— Pozostanę więc sam. Coraz lepiej. — Co masz do załatwienia w Paryżu?
— Widzieć się muszę z panią Dubarry i powiadomić ją, że król przybył do Luciennes.
— Aha!... Hrabina poleciła ci zatem, abyś mi to powiedział?
— Tak, panie.
— A czy nie powiedziała co mam robić tymczasem?
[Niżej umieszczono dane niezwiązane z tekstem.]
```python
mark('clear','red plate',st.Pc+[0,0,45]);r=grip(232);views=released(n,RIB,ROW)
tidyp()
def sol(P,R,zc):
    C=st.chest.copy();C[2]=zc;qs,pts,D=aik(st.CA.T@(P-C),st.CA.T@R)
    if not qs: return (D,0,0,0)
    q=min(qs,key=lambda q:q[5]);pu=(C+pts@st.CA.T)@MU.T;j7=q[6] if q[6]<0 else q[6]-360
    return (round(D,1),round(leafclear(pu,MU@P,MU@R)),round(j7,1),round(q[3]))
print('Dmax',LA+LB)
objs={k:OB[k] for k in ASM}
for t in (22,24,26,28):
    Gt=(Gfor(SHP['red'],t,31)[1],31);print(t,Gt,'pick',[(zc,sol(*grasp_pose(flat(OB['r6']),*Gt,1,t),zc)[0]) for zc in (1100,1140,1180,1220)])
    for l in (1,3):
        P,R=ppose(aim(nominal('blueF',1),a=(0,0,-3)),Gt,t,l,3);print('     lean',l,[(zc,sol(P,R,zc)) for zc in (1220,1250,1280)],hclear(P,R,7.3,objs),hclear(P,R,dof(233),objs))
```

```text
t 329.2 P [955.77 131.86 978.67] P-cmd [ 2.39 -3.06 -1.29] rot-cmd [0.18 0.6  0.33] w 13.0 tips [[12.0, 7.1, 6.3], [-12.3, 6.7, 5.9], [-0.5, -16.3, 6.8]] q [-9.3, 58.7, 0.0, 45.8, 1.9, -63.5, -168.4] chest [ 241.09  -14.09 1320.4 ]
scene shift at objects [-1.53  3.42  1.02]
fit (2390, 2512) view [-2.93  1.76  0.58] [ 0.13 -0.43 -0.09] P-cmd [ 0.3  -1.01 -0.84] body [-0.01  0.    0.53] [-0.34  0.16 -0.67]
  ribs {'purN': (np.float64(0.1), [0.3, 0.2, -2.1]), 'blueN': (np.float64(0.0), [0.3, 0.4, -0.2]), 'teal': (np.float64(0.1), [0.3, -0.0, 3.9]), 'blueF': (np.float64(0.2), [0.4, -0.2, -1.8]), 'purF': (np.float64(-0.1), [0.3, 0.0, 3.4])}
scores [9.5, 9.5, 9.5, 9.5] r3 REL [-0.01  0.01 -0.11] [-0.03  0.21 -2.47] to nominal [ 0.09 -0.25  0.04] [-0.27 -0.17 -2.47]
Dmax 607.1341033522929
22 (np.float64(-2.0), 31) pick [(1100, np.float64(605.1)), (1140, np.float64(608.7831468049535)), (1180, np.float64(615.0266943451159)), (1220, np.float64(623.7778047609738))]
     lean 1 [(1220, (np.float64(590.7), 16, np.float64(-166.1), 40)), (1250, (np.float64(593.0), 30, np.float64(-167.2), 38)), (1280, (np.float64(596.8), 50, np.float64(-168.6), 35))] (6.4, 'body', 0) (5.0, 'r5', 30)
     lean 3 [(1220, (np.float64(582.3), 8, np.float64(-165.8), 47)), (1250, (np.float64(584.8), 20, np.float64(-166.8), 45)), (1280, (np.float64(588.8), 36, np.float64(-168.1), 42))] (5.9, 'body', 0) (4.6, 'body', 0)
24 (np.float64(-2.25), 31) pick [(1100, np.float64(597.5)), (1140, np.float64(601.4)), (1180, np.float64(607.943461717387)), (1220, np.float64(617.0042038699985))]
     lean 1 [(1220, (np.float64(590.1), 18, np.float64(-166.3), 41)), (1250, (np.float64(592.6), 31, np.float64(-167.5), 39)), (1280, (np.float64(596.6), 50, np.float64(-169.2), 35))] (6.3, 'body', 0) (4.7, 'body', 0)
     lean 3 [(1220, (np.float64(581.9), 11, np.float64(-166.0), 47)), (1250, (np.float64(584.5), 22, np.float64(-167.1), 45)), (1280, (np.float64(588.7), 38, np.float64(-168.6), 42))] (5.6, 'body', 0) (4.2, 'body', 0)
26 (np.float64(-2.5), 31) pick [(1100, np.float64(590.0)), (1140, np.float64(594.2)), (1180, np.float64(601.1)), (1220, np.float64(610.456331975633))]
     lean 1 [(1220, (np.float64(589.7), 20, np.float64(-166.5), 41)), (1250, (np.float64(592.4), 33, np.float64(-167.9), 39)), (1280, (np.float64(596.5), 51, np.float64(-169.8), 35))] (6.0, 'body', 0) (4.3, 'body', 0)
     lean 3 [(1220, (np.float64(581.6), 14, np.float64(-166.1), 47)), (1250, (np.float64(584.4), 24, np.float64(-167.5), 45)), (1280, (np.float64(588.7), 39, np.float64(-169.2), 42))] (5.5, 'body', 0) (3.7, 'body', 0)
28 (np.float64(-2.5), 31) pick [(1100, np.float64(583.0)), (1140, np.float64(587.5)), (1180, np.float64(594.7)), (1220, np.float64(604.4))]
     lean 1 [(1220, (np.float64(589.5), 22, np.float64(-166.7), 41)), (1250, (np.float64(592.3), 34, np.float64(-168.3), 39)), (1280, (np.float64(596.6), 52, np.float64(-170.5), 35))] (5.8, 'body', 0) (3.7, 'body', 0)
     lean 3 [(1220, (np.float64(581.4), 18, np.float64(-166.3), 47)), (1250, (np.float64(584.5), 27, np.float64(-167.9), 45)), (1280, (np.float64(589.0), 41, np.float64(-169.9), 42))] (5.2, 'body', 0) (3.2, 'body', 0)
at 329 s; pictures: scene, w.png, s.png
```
— Powiedziała, że pan będzie spał.
— Zapewne — pomyślał król, — niezwłocznie nadjedzie, przygotowywa z pewnością jakąś nową dla mnie niespodziankę.
I głośno dodał:
— Jedź-że prędko i sprowadź tu hrabinę... Ale, ale, jakże pojedziesz?
— Na wielkim białym koniu w czerwonym czapraku.
— A jak prędko biały koń stanie w Paryżu?
— Nie wiem — odpowiedział murzyn, — ale on umie pędzić szybko, a Zamor lubi szybko jechać.
— No, to całe szczęście, że Zamor lubi szybko jeździć.
I stanął w oknie, by popatrzeć na odjeżdżającego.
Lokaj wysokiego wzrostu, podsadził murzynka na konia, i Zamor puścił się galopem ze szczęśliwą, a właściwą dziecięcemu wiekowi nieświadomością niebezpieczeństwa.
Strona:PL Dumas - Józef Balsamo.djvu/475
Ta strona została przepisana.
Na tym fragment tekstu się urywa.